Place the beef shank, ribs, marrow bones, 14 cups cold water, half the onion, 4 garlic cloves, and salt in a heavy 8-quart pot or clay cazuela. Bring it slowly to a simmer over medium heat. Skim the gray foam that rises in the first 20 minutes. A hard boil beats up the broth and makes the meat tough before it has given you anything useful.
Add the drained garbanzo beans after the foam slows down. Keep the pot at a steady low simmer for 2 hours to 2 hours 15 minutes, until the garbanzo is creamy at the center and the beef is beginning to loosen from the bone. Add hot water if the bones start showing above the surface.
Heat a dry comal over medium. Toast the chile guajillo in batches, about 15 to 20 seconds per side, just until the skins darken a shade and smell sweet. Toast the chile ancho the same way, a little longer because it is thicker. Do not blacken them. Burned chile turns the whole pot bitter. On the same comal, brown the reserved onion half and the remaining 2 garlic cloves in spots.
Cover the toasted chiles with hot water and let them soften for 20 minutes. Drain them. Blend the softened chiles with the browned onion, browned garlic, and 2 cups of hot beef broth until completely smooth. Strain through a fine-mesh sieve, pressing hard on the skins. You want a clean red puree, not flakes of chile skin floating in a ceremonial broth.
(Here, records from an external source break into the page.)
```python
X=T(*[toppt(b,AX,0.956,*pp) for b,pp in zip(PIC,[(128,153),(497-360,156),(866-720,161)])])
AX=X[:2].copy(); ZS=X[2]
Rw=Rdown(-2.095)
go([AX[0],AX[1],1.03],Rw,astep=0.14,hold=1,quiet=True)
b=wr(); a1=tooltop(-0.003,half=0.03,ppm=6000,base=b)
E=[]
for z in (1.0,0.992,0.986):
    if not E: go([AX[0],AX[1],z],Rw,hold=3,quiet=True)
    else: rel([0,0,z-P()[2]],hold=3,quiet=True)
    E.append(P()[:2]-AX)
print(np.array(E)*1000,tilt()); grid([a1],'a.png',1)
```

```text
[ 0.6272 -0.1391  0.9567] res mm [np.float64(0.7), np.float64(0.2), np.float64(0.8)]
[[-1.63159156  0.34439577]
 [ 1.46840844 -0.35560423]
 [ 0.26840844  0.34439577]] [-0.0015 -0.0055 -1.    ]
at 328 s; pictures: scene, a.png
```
Stir the strained chile puree into the simmering beef broth. Some red caldos want the chile fried in manteca. Churipo does not. This is a beef broth, and the beef fat carries the chile. Simmer for 20 minutes, until the broth turns brick red and a light orange sheen gathers at the edge of the pot. Taste for salt now.
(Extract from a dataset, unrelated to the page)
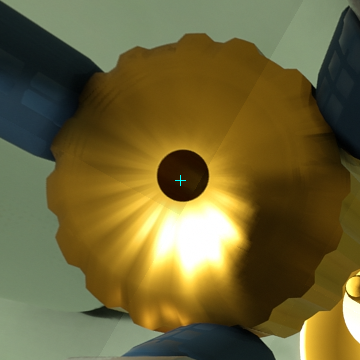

Add the carrots, chayotes, and potatoes. Simmer gently for 15 to 18 minutes. The pieces should stay whole but yield when pierced with a knife. Cut them large because this is not a chopped vegetable soup. The vegetables should look like they were placed there by someone paying attention.
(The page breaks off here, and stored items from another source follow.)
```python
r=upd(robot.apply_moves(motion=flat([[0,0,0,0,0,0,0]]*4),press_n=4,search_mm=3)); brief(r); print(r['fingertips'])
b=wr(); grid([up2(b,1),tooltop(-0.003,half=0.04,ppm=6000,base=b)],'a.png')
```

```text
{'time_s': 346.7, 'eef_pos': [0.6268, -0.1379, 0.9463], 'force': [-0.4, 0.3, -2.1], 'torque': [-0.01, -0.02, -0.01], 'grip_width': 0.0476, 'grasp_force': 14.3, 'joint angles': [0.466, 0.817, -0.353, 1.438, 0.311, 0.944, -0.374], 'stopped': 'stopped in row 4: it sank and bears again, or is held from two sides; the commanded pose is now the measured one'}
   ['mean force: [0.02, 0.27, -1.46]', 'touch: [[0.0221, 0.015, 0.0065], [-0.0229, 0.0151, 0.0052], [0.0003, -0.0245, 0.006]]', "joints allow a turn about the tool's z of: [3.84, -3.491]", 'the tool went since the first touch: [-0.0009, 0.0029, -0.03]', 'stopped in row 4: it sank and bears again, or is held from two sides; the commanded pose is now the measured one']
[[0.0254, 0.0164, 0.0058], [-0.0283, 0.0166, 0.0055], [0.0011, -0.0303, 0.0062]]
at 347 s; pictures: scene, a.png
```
Add the cabbage wedges, calabacitas if using, and the sprigs of hierbabuena. Simmer 8 to 10 minutes more, just until the cabbage bends and the calabacita is tender. Do not cook the cabbage until it disappears. Churipo has generosity, not confusion.
While the vegetables finish, warm the corundas in a steamer for 10 to 12 minutes, still wrapped in their leaves. If you bought them from a Michoacán vendor, keep them wrapped until they reach the table. Churipo is always served with corundas, never alone. No me vengas con atajos.
Ladle each bowl with beef, garbanzo, cabbage, chayote, potato, and enough red broth to cover the bottom of the spoon. Scatter a few fresh hierbabuena leaves over the top. Set two warm corundas beside every bowl, preferably in green-glazed clay from Michoacán or a deep barro bowl. Tear the corunda and dip it into the broth. Así se hace y punto. Saber cocinar es saber vivir.